Israel/Palestine

“We want to bring the strong to their senses, not to their knees” Testimony by Barbara Hasan on May 6

May 6, 2019: City Commission Meeting

My name is Barbara Hasan. I am one of the contributors to the Resolution to support Human Rights for Israelis and Palestinians by ending U.S. military aid to Israel.

I visited Palestine/Israel in 2015.

I would ask that we begin to re-frame our view of the Palestinians as a deadly threat to the existence of the state of Israel and instead begin to view them as resisters to injustice; and as a people who deserve their human rights, as do all people everywhere. It therefore follows that we do not need to send Israel more aid to buy more weapons because a huge existential and military power imbalance already exists.  Let me go back for a minute to the issue of human rights with a few quotes:

In a publication I receive called “The Link,” a Jewish woman, Dorothy Zellner states, “I could not work to make sure that Black people in MS had the right to vote and then turn around and be supportive of Israel, where every citizen does not have equal rights before the law.”

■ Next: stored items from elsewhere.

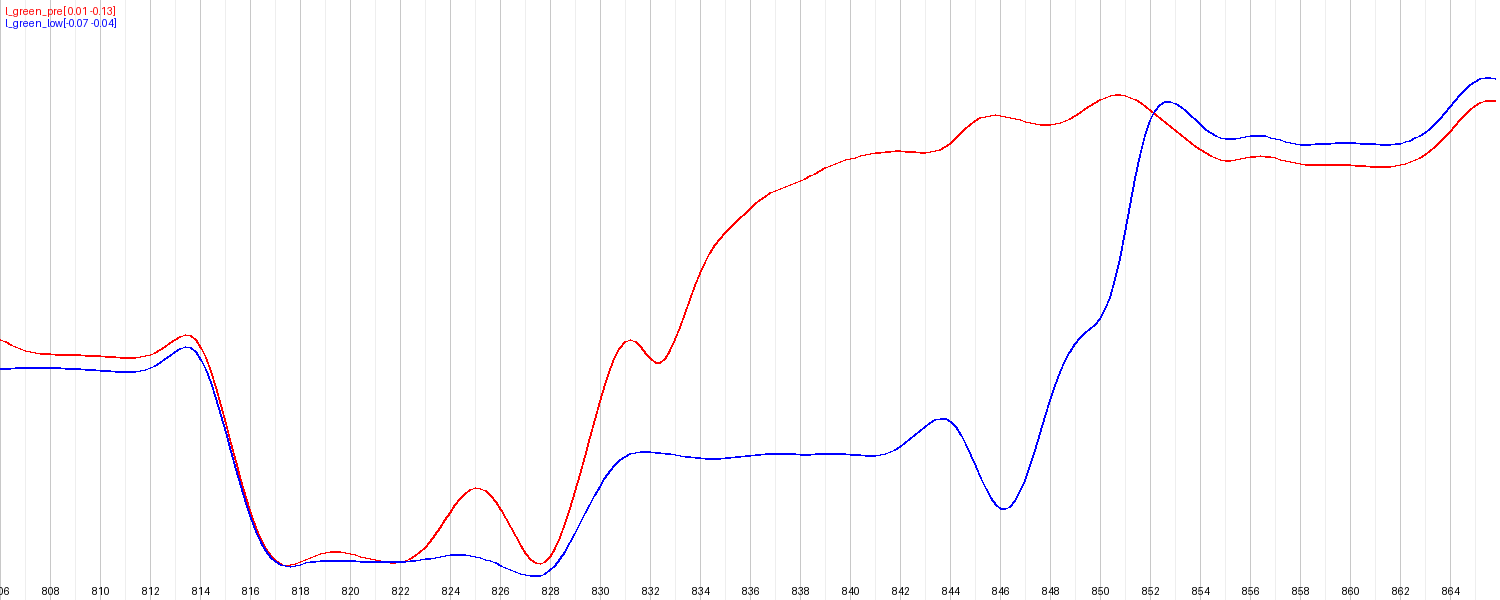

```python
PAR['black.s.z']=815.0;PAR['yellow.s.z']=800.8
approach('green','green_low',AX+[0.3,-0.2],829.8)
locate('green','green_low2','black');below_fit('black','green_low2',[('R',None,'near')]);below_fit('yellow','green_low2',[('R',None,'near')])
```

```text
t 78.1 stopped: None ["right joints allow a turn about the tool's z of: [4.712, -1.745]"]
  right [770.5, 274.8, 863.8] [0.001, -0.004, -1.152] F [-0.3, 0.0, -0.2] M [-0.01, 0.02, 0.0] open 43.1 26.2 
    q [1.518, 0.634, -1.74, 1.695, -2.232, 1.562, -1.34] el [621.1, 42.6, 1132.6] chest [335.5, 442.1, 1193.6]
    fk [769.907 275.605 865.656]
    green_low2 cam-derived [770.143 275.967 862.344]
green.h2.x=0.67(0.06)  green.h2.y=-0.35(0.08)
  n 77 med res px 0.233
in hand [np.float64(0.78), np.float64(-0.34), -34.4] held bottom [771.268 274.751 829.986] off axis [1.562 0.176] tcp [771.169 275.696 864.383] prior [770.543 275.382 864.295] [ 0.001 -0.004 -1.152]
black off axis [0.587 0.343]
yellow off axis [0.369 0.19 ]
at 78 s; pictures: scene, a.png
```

Mark Braverman, a Jewish writer says, “the role of occupier is leading Israel down a road of political disaster….and has produced one of the most systematic and long-standing violations of human rights in the world today.”

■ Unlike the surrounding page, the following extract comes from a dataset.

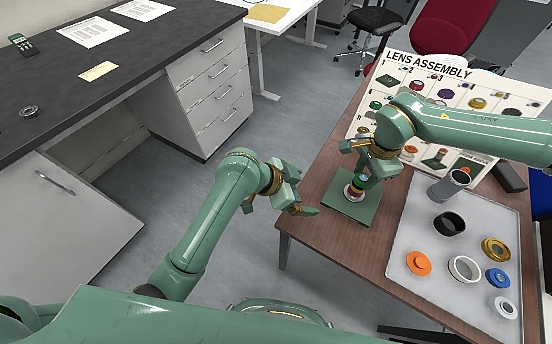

Barbara Lubin, a Jewish woman who was tear gassed inside a Palestinian home in the W. bank in 1988 during the First Intifada became an activist for Palestinian children’s rights; and later on, in 2009, founded the Maia Project , a water purification system in Gaza to try and circumvent the IDF (Israeli Defense Force) policy of bombing water treatment plants there.

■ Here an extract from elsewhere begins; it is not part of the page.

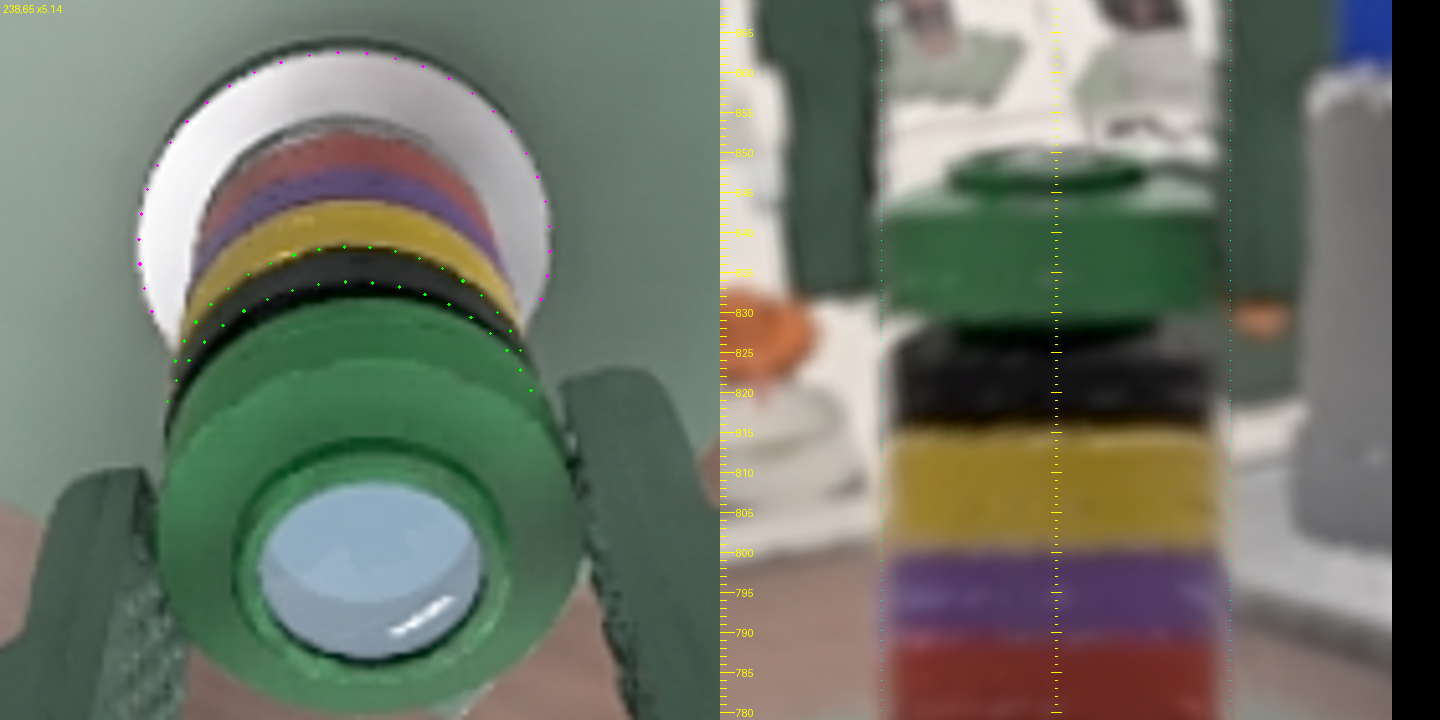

Another reason for the ineffectiveness of sending more military aid to Israel is because all of the Palestinian leadership we met on our trip there are practitioners of non-violence, a movement that happened here, in the U.S., during the Civil Rights Era.

Palestinian massive resistance, mainly non-violent, started in Dec, 1987.

There was throwing back identity cards, tax resistance, starting underground schools and victory gardens.

 

We met Emad Burnet, producer of the film “Five Broken Cameras.” He holds weekly demonstrations in his village. His friend, Basem, was killed there, his son was shot, and a lawyer from B’TSelem, an Israeli human rights organization, was shot while demonstrating with him. Emad showed us tear gas weapons stamped Ohio and Jamestown and Pittsburgh, PA. We met up with a Cat, a Caterpillar along the road. They are used to uproot Palestinian olive trees and bulldoze Palestinian homes.

Of course, other U.S. companies profit from the colonization project of Palestine as well.

We also met Daoud Nassar, at his Tent of Nations, who keeps an international presence on his land at all times as he is surrounded by Settlements; His farm is under constant surveillance by the IDF. Daoud lived in Europe for a time but came back in 1991 when Israel declared that his farm was state land and “had no owner.” Daoud, in fact, has the deed to his 100-acre property. He pays taxes, but has no running water and no electricity. All his requests for building permits are denied.  They collect tiles from the garbage for building. They have built structures underground. There are seven caves on his property.  He installed solar power. They collect rainwater. He said: “We will not be victims or wait for a political hero. We will not hate. We believe in resistance. We believe in justice. We believe in ourselves.”

We met with Omar Barghouti, one of the founders of BDS (Boycott, Divestment and Sanctions). BDS is a non-violent human rights movement begun in July 2005. It is now seen by the Israeli government as a strategic threat. He said: “We do not want charity. We want people to not be complicit in the oppression. Occupation is wrong under international law. We reject all forms of racism.”

We met with Archbishop Elias Chacour in Ibillin, near Nazareth, in the north of Israel. He went to court 37 times and spent 6 years trying to get a permit to build a gymnasium for youth. He began inviting Jewish children to their summer camp in 1999, and it worked for a time, but now it has reverted back to a Muslim only school.

We met Zoughbi Zoughbi, head of the Wi’am Conflict Resolution Center in Bethlehem. It is also a children’s school and cultural center. He told us: “Israel is now giving only half the water they gave before. We get less than you need as a human. 85% of water goes to the Settlers. 600 physicians have left the W. Bank. 700 children under the age of 16 are arrested each year. They are waterboarded. But we have a summer camp. We treat PTSD. We will be steadfast, not violent, but resistant. Dwelling in victimhood is suicidal. We try to transform the garbage of our anger by planting flowers, doing art, music, and dance. We want to bring the strong to their senses, not to their knees.”